Each Spoke provides specific lending functions (supply, borrowing, repayment, withdrawal) and has separate risk parameters: different types of collateral, liquidation rules, interest rate models, E-Mode, Association Mode, RWA support, etc。

This means that Aave will be able to control the overall risk posed by a single asset by deciding, on a case-by-case basis, whether to establish a fully segregated pool of borrowing assets for different types of risk and nature。

In addition, a well-known DeFi player, Benmo, raised five points in response to the incident:

FIRST, THE SECURITY OF PACKAGED ASSETS, SUCH AS LRT, CANNOT BE COMPARED TO THE ORIGINAL ASSETS, AND THE LENDING PLATFORM DOES NOT EMBROIL THE TWO EQUALLY AS COLLATERAL

Second, L0 loses part of the cross-chain market in the follow-up, and multiple assets, such as usde, usd0, are already stopping the L0 cross-chain, and perhaps even business recovery will make it difficult to restore credibility。

Thirdly, the collapse of the AAVE gold and the re-entry of the security of the large-scale lending market into the whale examination phase, with each additional mortgage asset increasing equally the risk of the original mortgage asset, a natural injustice to the original asset, and the trend towards V4 and modularization of the lending product, which is likely to accelerate.
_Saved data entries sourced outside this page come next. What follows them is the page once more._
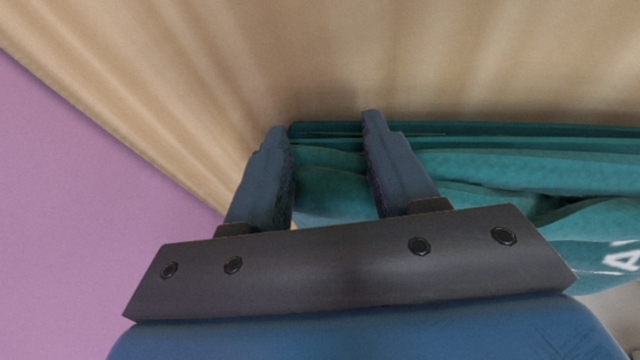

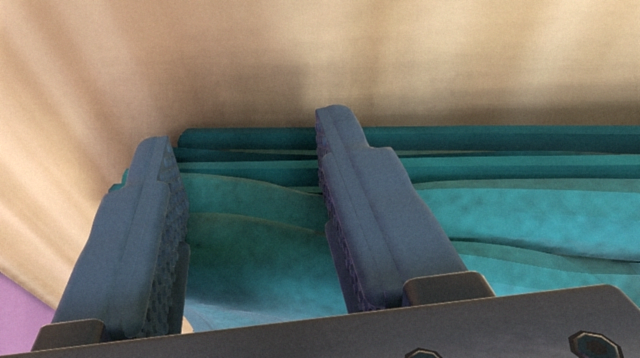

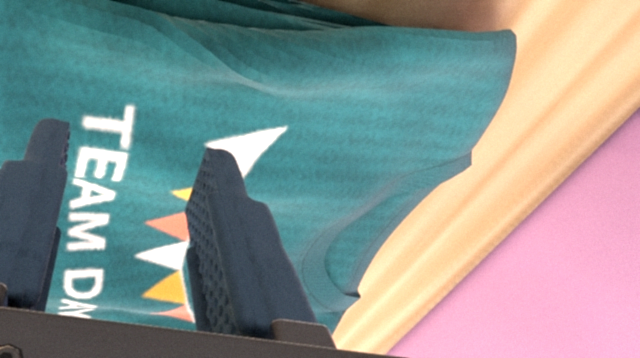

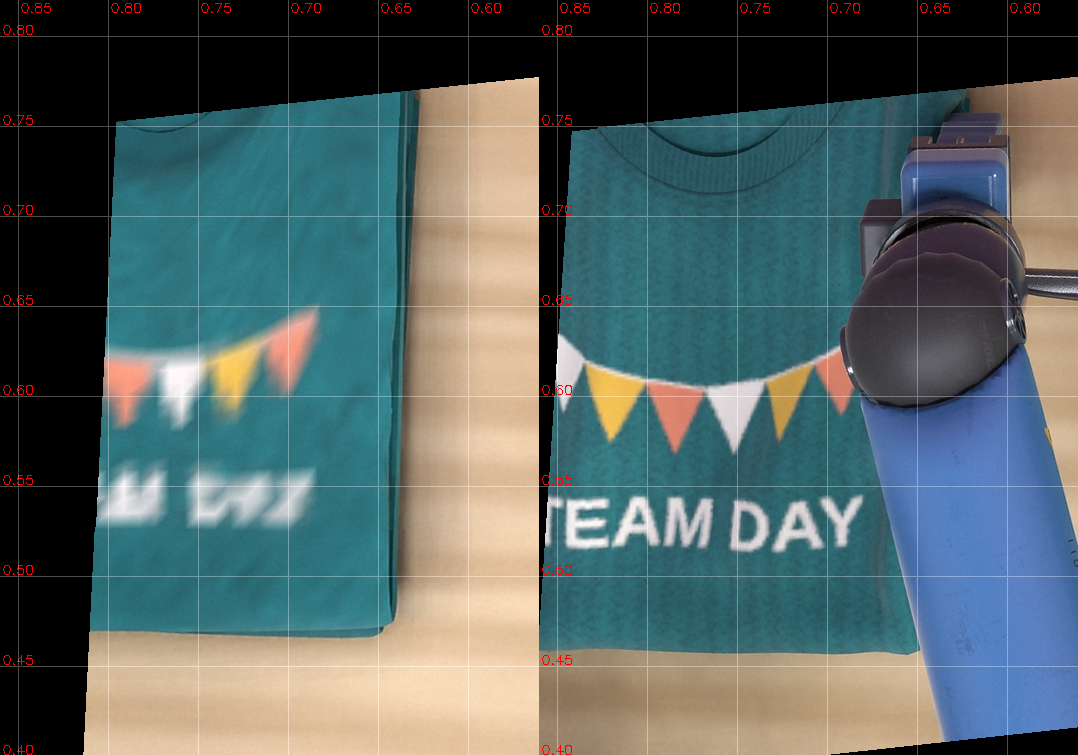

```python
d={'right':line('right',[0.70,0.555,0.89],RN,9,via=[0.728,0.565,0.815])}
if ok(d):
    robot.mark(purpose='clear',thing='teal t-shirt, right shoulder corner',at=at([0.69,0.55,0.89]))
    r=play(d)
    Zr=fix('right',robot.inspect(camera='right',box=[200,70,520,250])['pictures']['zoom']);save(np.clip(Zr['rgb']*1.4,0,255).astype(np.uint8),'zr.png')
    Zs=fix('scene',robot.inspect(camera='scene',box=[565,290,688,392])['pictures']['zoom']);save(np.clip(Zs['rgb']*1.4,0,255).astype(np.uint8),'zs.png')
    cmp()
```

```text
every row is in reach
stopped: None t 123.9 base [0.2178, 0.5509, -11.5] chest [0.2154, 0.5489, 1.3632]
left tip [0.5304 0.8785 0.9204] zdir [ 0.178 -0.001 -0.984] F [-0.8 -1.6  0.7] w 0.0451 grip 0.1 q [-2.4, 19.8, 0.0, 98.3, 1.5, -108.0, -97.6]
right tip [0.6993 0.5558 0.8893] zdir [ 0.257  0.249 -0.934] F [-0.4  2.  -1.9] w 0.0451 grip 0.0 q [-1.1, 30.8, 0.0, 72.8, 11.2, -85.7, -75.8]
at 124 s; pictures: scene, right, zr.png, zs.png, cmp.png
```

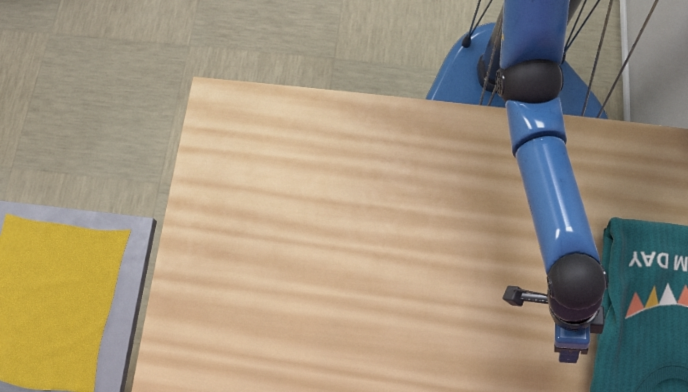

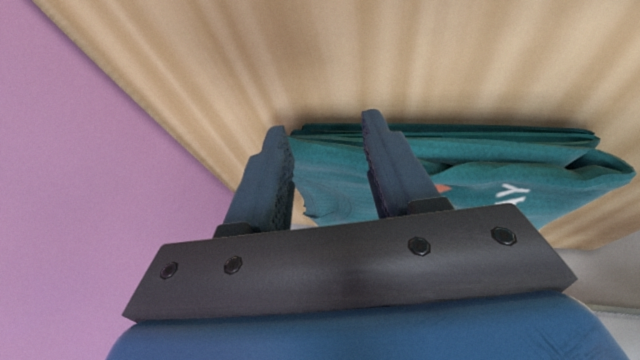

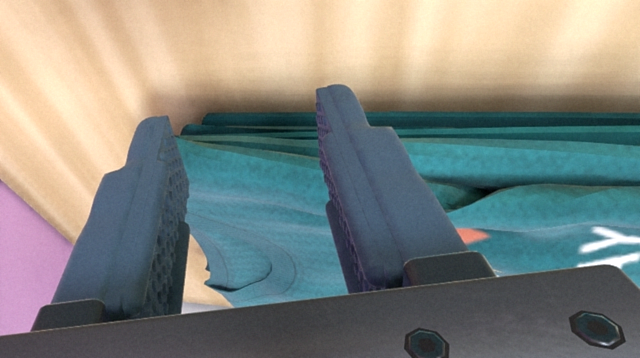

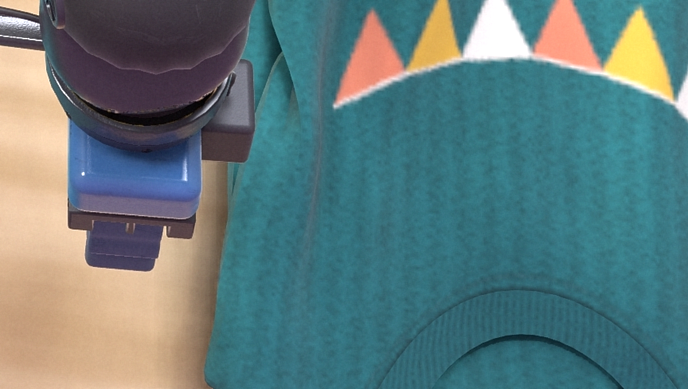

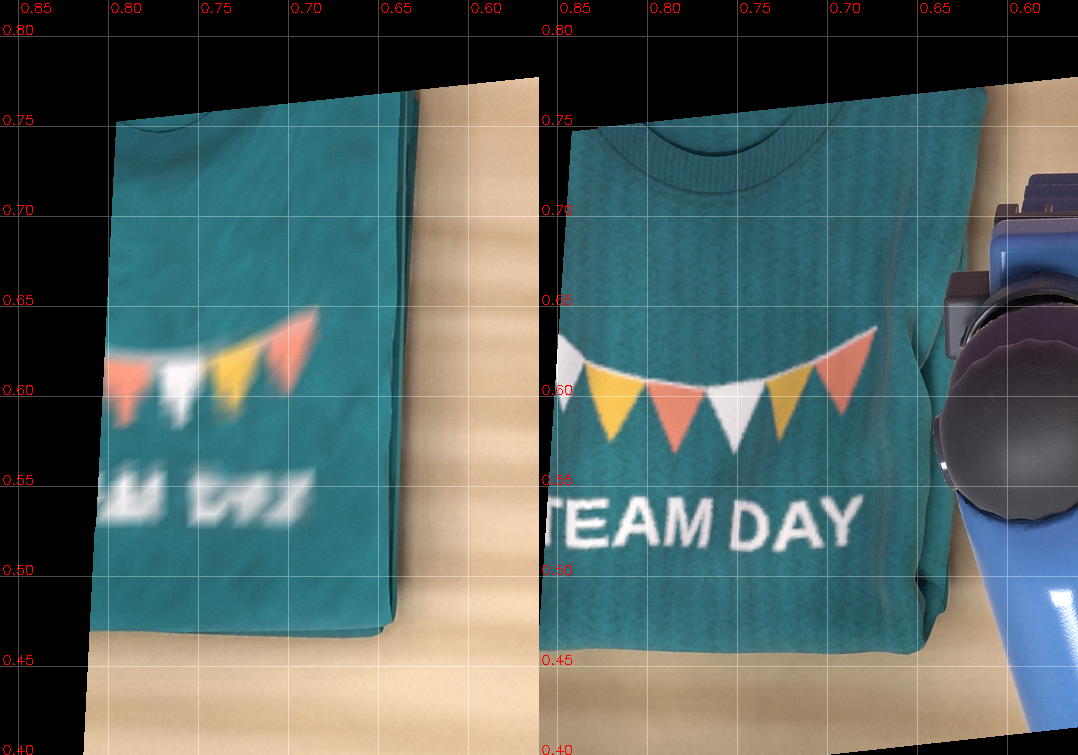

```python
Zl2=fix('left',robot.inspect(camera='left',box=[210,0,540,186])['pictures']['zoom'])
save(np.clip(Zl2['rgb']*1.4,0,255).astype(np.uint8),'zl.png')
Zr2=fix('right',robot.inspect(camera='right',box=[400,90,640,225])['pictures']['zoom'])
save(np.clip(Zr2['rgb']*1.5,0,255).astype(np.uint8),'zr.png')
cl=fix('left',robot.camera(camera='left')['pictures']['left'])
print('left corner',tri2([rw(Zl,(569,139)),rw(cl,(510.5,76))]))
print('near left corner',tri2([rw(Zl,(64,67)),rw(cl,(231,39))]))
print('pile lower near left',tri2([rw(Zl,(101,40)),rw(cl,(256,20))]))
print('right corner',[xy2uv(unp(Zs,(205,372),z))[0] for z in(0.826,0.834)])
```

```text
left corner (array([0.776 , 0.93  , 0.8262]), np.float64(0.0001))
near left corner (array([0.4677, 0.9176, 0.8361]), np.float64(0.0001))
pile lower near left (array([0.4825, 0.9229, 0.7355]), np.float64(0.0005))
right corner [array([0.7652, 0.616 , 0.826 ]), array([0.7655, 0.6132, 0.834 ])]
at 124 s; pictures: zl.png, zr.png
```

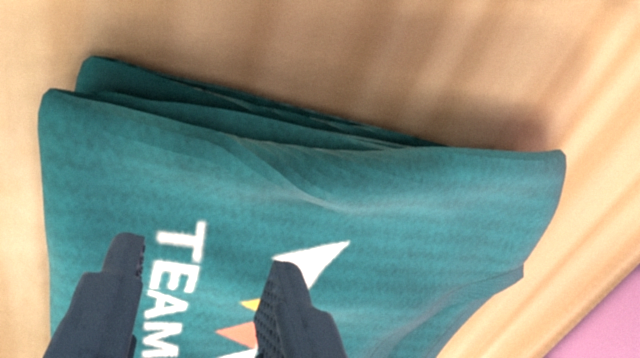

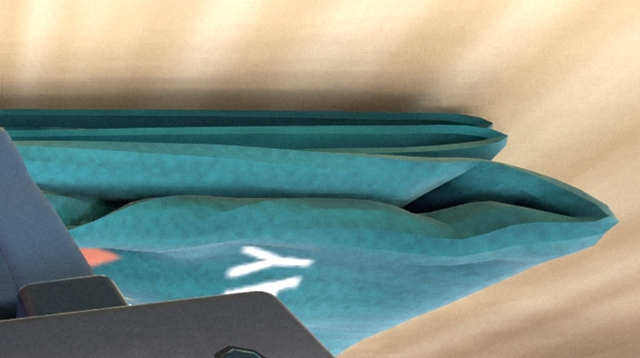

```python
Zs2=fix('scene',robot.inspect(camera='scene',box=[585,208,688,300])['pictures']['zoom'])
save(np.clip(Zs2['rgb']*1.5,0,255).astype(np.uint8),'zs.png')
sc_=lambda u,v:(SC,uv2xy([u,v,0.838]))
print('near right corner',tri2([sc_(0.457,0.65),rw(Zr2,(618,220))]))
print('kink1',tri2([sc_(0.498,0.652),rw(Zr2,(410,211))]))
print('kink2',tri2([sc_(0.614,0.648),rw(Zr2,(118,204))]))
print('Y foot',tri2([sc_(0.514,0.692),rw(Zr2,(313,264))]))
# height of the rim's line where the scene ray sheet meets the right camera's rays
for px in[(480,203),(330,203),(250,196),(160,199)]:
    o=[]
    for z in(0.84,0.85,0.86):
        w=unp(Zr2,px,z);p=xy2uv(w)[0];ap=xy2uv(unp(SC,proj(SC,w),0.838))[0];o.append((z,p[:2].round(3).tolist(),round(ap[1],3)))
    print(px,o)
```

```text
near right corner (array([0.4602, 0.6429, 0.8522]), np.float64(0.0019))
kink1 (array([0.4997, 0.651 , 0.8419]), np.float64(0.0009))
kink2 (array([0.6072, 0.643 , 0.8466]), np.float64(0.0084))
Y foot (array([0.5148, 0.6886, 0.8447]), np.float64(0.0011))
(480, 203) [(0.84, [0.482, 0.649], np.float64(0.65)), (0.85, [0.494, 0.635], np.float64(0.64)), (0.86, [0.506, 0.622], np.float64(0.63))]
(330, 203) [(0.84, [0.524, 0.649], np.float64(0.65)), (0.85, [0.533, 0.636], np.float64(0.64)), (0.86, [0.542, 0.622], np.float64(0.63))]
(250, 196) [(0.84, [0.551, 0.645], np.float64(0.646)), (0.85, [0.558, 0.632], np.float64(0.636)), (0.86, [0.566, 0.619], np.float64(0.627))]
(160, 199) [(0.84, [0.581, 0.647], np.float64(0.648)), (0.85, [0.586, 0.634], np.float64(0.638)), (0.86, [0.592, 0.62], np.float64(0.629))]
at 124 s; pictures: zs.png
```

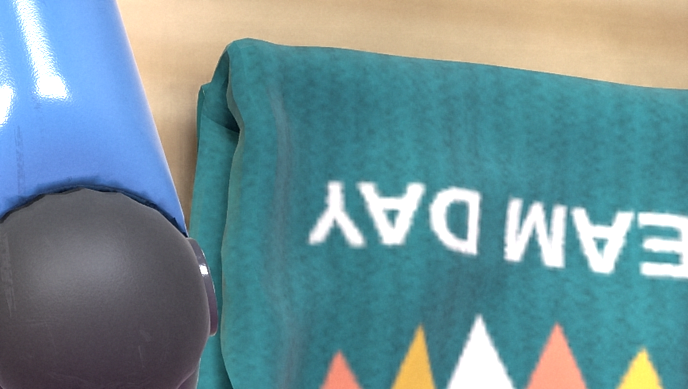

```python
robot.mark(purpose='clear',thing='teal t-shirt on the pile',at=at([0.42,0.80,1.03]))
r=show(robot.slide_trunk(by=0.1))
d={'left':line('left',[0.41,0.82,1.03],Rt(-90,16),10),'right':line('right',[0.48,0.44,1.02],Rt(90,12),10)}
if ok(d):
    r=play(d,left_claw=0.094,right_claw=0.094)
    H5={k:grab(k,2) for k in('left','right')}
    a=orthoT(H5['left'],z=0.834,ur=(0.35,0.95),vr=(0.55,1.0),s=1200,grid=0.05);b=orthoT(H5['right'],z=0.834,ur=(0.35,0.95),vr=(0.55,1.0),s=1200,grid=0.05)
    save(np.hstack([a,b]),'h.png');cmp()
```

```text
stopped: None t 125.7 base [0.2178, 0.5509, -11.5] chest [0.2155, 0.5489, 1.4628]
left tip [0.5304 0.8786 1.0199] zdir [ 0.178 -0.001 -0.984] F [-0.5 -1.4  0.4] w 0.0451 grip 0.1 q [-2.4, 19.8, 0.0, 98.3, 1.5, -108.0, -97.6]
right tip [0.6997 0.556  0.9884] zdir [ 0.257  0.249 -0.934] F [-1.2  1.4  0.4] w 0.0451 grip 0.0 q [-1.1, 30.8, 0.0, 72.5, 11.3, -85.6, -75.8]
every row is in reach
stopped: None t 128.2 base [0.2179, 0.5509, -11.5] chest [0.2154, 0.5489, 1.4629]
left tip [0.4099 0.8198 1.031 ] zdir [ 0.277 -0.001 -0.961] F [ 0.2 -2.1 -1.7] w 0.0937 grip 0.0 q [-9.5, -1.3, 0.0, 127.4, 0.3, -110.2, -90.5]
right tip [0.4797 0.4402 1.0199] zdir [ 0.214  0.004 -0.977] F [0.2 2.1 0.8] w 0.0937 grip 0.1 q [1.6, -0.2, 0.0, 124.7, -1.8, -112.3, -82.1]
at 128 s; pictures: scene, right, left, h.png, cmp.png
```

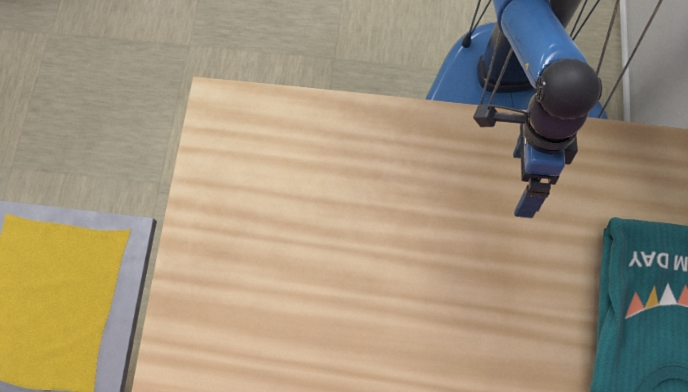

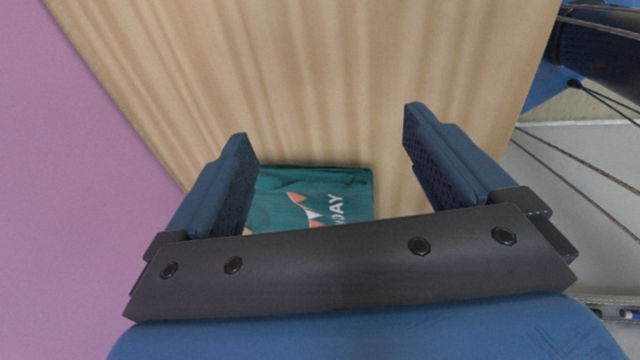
Borrowing operations are chosen instead of lending platforms or curator, but the cost of such operations is increasing。

Fourth, the tvl acquisition cost of L2 will be further increased, and now the tvl level will further flow back to L1.

Fifthly, Defi stopped extending the route and returned to a conservative security model, further preventing the scanning of Anthropic Mythos。

From Drift to Kelp DAO, the two major security incidents in a short period of time have shown that DeFi's “tied-up” financial structure, causing a systemic collapse at any one point, will suddenly evolve into an industry-wide liquidity squeeze. In the past, this view existed mainly in theory, and most of the impact of security incidents has remained on individual agreements, which is happening in a tragic way。

This is not only a trial of cross-chain agreements and lending agreements, but also a major blow to user confidence。

“No more Defi, only original ETH, no pledge or deposit, no interest. "Celebrated KOL laolu says。

"Get out of Defi first. It's too dangerous. This time, the fractured bones are bigger than Drift/Cowswap's..."and the famous DeFi investor Dovey Wang shares the same view。